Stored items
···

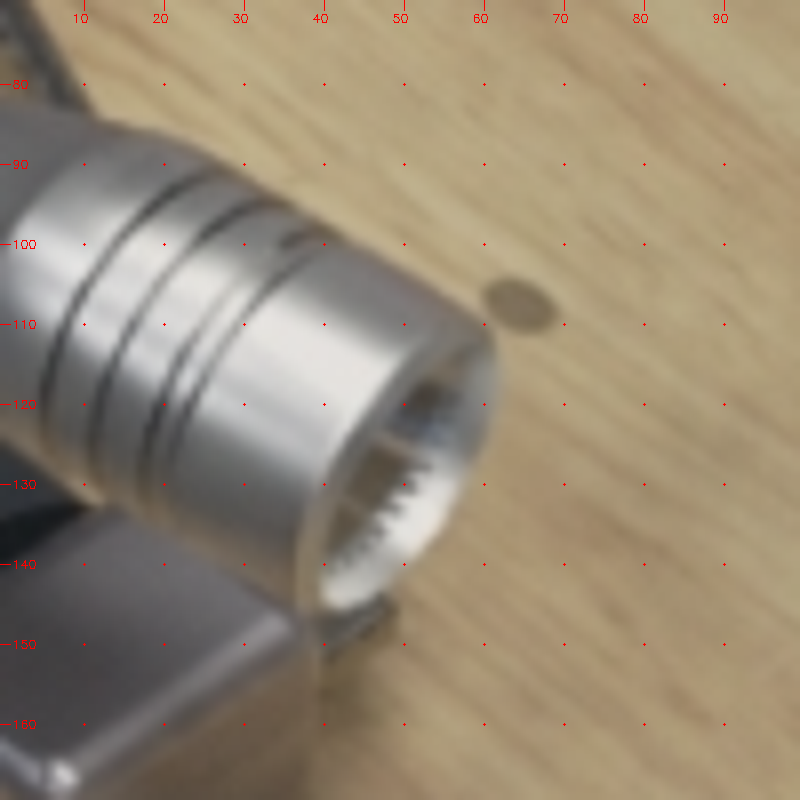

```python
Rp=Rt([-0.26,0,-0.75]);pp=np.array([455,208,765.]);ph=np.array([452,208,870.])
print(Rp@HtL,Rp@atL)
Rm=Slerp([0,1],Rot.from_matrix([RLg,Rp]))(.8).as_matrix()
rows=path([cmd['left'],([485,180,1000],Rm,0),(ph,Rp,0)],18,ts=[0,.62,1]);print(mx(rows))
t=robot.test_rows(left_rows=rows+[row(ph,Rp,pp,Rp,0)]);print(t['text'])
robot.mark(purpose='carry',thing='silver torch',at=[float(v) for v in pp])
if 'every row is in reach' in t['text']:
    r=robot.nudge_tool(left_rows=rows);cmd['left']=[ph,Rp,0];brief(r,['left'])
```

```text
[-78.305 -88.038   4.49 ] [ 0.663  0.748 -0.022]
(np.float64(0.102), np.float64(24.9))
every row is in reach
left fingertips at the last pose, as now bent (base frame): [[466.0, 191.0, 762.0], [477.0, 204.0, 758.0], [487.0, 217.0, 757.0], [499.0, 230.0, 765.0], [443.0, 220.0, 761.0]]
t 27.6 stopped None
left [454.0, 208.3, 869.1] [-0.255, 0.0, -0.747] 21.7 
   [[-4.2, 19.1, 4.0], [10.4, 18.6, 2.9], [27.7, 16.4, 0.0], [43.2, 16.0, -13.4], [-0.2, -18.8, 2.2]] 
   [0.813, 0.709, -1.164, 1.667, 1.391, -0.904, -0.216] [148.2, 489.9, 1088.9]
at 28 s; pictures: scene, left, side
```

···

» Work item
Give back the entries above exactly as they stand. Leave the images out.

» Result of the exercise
```python
Rp=Rt([-0.26,0,-0.75]);pp=np.array([455,208,765.]);ph=np.array([452,208,870.])
print(Rp@HtL,Rp@atL)
Rm=Slerp([0,1],Rot.from_matrix([RLg,Rp]))(.8).as_matrix()
rows=path([cmd['left'],([485,180,1000],Rm,0),(ph,Rp,0)],18,ts=[0,.62,1]);print(mx(rows))
t=robot.test_rows(left_rows=rows+[row(ph,Rp,pp,Rp,0)]);print(t['text'])
robot.mark(purpose='carry',thing='silver torch',at=[float(v) for v in pp])
if 'every row is in reach' in t['text']:
    r=robot.nudge_tool(left_rows=rows);cmd['left']=[ph,Rp,0];brief(r,['left'])
```

```text
[-78.305 -88.038   4.49 ] [ 0.663  0.748 -0.022]
(np.float64(0.102), np.float64(24.9))
every row is in reach
left fingertips at the last pose, as now bent (base frame): [[466.0, 191.0, 762.0], [477.0, 204.0, 758.0], [487.0, 217.0, 757.0], [499.0, 230.0, 765.0], [443.0, 220.0, 761.0]]
t 27.6 stopped None
left [454.0, 208.3, 869.1] [-0.255, 0.0, -0.747] 21.7 
   [[-4.2, 19.1, 4.0], [10.4, 18.6, 2.9], [27.7, 16.4, 0.0], [43.2, 16.0, -13.4], [-0.2, -18.8, 2.2]] 
   [0.813, 0.709, -1.164, 1.667, 1.391, -0.904, -0.216] [148.2, 489.9, 1088.9]
at 28 s; pictures: scene, left, side
```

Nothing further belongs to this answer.